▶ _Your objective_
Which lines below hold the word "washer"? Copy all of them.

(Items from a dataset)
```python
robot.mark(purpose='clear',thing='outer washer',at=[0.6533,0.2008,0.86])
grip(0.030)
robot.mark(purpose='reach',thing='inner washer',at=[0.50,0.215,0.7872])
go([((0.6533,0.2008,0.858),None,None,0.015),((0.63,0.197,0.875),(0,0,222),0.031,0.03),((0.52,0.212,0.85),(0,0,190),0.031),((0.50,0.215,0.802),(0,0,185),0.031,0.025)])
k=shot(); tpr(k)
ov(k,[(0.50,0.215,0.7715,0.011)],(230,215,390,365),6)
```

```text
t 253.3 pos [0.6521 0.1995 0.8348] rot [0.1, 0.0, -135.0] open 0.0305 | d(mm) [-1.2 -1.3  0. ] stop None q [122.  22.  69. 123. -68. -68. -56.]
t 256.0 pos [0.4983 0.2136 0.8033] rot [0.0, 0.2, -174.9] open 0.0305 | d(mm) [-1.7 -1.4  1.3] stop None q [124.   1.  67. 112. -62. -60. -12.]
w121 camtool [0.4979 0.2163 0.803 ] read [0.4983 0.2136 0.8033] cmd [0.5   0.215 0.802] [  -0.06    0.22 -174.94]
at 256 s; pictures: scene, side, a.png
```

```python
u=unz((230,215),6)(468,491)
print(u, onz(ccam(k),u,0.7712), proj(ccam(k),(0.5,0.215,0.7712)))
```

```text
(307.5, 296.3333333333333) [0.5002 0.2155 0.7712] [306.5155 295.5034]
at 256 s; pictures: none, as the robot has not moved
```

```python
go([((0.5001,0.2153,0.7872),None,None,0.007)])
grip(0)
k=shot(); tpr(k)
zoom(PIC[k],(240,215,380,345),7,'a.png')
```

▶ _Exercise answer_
robot.mark(purpose='clear',thing='outer washer',at=[0.6533,0.2008,0.86])
robot.mark(purpose='reach',thing='inner washer',at=[0.50,0.215,0.7872])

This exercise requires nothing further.